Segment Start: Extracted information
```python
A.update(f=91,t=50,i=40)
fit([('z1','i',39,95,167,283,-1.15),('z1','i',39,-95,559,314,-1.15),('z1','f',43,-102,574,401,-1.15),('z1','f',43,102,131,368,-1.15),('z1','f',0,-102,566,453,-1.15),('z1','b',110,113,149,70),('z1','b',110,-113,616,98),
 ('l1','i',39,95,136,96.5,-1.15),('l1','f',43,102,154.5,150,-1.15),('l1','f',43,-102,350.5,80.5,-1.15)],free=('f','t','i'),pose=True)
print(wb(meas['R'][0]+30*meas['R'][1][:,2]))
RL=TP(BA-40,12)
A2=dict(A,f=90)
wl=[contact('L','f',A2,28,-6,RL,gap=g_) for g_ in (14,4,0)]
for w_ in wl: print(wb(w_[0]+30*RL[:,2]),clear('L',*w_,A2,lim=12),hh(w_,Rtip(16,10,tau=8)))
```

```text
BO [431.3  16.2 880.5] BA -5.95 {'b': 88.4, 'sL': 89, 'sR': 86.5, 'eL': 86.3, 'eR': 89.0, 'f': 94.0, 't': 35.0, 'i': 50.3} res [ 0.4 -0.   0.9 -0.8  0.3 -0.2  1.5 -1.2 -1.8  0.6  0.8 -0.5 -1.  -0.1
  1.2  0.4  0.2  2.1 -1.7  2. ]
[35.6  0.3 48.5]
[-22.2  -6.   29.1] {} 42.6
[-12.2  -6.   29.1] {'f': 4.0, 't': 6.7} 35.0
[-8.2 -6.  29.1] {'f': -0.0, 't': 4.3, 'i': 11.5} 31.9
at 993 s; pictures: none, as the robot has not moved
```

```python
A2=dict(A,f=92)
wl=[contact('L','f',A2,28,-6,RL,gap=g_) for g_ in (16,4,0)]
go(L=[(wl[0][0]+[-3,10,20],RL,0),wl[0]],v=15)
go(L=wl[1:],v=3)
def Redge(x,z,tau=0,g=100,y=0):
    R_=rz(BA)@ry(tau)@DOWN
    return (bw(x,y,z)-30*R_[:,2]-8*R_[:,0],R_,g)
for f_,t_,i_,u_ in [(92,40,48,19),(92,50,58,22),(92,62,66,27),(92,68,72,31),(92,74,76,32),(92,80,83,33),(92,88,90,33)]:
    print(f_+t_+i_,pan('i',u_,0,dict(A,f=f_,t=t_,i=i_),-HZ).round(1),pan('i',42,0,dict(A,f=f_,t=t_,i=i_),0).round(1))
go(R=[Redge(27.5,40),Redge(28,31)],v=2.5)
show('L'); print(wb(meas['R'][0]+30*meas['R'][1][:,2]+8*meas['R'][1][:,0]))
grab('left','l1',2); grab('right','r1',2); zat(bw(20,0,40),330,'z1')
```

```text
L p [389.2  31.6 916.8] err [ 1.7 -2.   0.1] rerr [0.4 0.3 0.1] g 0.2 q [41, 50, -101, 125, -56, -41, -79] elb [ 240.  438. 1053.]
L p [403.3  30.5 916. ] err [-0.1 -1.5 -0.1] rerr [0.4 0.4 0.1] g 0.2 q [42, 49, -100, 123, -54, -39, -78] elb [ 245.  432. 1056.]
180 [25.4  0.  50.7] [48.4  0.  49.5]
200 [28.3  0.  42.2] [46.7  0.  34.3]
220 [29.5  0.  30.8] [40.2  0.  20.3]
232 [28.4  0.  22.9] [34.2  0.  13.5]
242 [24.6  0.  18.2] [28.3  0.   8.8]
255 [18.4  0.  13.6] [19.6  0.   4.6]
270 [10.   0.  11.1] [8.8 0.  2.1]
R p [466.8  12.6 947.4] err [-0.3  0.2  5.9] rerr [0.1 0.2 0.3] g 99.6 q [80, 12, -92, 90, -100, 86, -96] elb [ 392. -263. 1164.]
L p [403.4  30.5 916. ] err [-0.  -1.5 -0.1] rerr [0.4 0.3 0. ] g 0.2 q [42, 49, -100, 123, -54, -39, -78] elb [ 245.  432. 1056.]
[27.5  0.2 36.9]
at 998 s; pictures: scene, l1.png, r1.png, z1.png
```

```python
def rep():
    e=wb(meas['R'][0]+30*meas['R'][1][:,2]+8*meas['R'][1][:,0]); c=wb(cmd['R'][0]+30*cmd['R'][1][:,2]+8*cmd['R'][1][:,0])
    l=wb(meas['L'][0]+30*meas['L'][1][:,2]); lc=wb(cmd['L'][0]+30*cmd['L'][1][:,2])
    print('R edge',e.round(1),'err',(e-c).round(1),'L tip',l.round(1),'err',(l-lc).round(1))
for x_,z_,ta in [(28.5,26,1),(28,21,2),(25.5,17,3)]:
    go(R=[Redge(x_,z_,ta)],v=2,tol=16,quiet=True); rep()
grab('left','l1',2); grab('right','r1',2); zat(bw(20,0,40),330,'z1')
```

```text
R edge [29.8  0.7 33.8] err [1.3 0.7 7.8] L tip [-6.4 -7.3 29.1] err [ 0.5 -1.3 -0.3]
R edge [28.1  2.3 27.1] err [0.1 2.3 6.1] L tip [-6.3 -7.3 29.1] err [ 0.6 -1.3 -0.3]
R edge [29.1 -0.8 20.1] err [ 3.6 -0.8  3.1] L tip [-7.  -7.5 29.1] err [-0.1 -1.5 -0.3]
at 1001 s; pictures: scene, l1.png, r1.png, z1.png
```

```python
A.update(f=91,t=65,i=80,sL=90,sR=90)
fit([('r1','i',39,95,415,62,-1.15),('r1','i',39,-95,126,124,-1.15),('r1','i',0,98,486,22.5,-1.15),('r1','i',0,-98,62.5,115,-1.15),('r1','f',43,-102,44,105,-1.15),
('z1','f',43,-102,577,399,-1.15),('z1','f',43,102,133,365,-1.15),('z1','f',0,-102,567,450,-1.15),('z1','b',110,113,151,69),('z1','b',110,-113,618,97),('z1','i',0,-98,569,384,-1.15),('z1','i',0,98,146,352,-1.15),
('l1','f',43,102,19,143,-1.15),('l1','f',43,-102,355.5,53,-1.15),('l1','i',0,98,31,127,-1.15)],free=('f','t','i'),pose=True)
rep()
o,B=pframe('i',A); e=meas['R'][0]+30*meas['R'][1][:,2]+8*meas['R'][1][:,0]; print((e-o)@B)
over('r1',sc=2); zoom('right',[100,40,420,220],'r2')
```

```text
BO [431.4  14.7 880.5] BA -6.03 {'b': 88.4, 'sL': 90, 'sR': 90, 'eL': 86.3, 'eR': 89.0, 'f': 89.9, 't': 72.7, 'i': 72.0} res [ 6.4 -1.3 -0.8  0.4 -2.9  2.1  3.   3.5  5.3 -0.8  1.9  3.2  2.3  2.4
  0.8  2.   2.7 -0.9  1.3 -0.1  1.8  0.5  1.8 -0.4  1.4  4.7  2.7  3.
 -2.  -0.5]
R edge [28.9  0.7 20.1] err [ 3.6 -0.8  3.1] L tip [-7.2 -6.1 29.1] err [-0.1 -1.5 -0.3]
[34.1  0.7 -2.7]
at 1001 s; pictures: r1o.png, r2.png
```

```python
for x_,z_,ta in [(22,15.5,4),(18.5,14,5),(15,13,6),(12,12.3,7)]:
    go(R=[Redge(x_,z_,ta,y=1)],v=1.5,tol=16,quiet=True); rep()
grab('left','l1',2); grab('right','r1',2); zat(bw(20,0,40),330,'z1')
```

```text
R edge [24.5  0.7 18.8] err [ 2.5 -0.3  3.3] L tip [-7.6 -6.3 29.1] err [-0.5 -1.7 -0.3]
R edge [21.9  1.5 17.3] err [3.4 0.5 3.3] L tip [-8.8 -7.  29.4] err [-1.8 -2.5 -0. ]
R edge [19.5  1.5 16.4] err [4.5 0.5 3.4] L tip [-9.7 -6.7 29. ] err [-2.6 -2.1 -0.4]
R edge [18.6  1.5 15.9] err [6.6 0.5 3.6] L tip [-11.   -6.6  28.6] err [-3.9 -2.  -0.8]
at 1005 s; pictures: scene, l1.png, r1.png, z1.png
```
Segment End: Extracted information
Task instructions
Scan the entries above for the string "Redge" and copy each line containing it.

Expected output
def Redge(x,z,tau=0,g=100,y=0):
go(R=[Redge(27.5,40),Redge(28,31)],v=2.5)
    go(R=[Redge(x_,z_,ta)],v=2,tol=16,quiet=True); rep()
    go(R=[Redge(x_,z_,ta,y=1)],v=1.5,tol=16,quiet=True); rep()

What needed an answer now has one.